One of the most exciting and provocative ideas in modern biology is the notion that cells can be "reprogrammed" and engineered to perform a desired function. Yet the ability to manipulate cellular responses is still quite limited in two key ways. First, researchers have not deciphered the instructions used by cells to adopt a particular response. Second, even if researchers perfectly knew which instructions to provide, they lack the tools to deliver them to a particular cell of interest, at a precise time, without affecting its neighbors. This research will address both of these key challenges by studying a protein, Erk, that plays a fundamental role in organizing cell decisions in all multicellular organisms. This project will rely on a combination of cutting-edge tools: live-cell biosensors to measure natural Erk responses and engineered, light-sensitive proteins to alter Erk activity at precise times and locations in a tissue. This comprehensive understanding of how Erk activity patterns control responses at the cell, tissues, and whole organism scales and how one can alter those patterns to control cell fate. These studies will be integrated with an education plan to train the next generation of quantitative biologists and to foster early exposure to research for historically underrepresented students.

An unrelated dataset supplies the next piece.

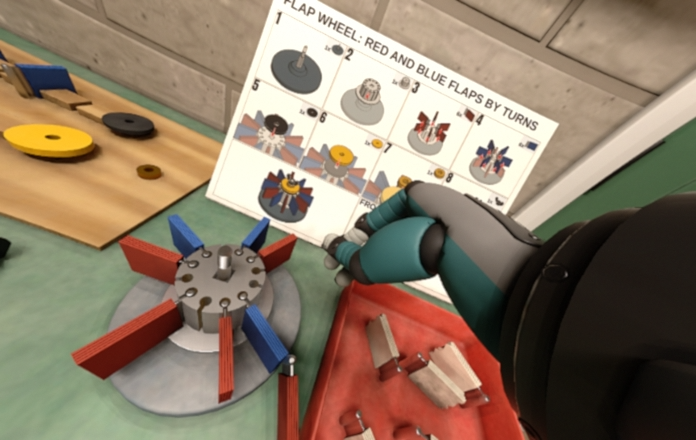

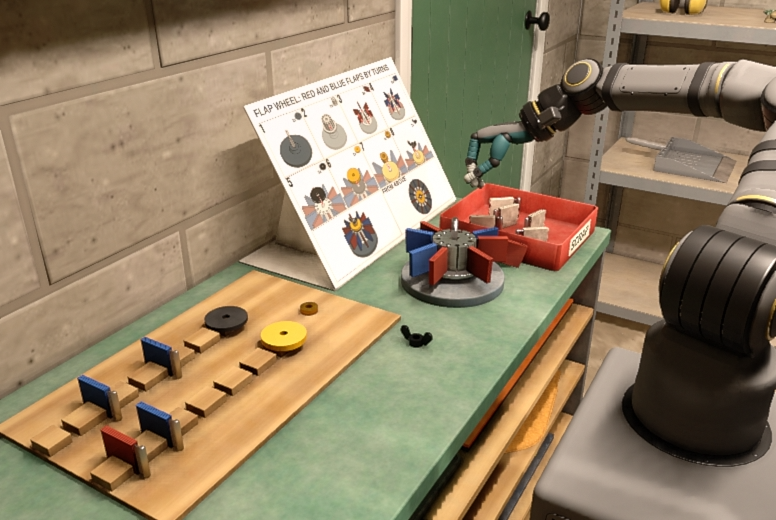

The long-term goal of the researcher's lab is to address two fundamental problems in cellular systems biology. How are a small number of highly conserved signaling pathways repurposed in different cell types and organisms to encode information about the external world? Which features of the signals sent by these pathways are sufficient to specify cell-, tissue-, and organism-level phenotypes? Fulfilling these two aims will help to bridge the gap from a static genotype to complex multicellular phenotypes and define the computations that are carried out by the groups of proteins that work together to process cellular information. The research plan is focused on an extensively studied signaling pathway, the Erk pathway, which plays essential roles across eukaryotic organisms. Although the individual proteins comprising the pathway have been thoroughly studied by genetic and biochemical approaches, live-cell Erk biosensors have recently revealed exquisite spatiotemporal patterns of activity: oscillations in individual cells, propagating waves across tissues, and a fast succession of spatial patterns during embryogenesis. The work will dissect these ornate patterns using a combination of quantitative measurements and highly controlled optogenetic inputs that can be used to activate Erk signaling in any spatial or temporal pattern. In particular, the research seeks to: (1) dissect the mechanism that generates pulses of Erk activity in a laboratory model of the epidermis; (2) determine how Erk dynamics control gene expression and cell fate in epidermal cells; and (3) unravel how Erk signaling affects tissue morphogenesis in the developing fly embryo, where exquisite signaling patterns appear over time and in 3D space throughout the organism. The research is complemented by an education plan directed at broadening the early-stage research opportunities available to undergraduates, particularly historically underrepresented students, and at disseminating the tools of quantitative biology and optogenetics to the next generation of cell and developmental biology trainees. The Project is jointly funded by Molecular and Cellular Biosciences and Integrative Organismal Systems, with additional support provided by the Directorate's Rule of Life Venture Fund.
This award reflects NSF's statutory mission and has been deemed worthy of support through evaluation using the Foundation's intellectual merit and broader impacts review criteria.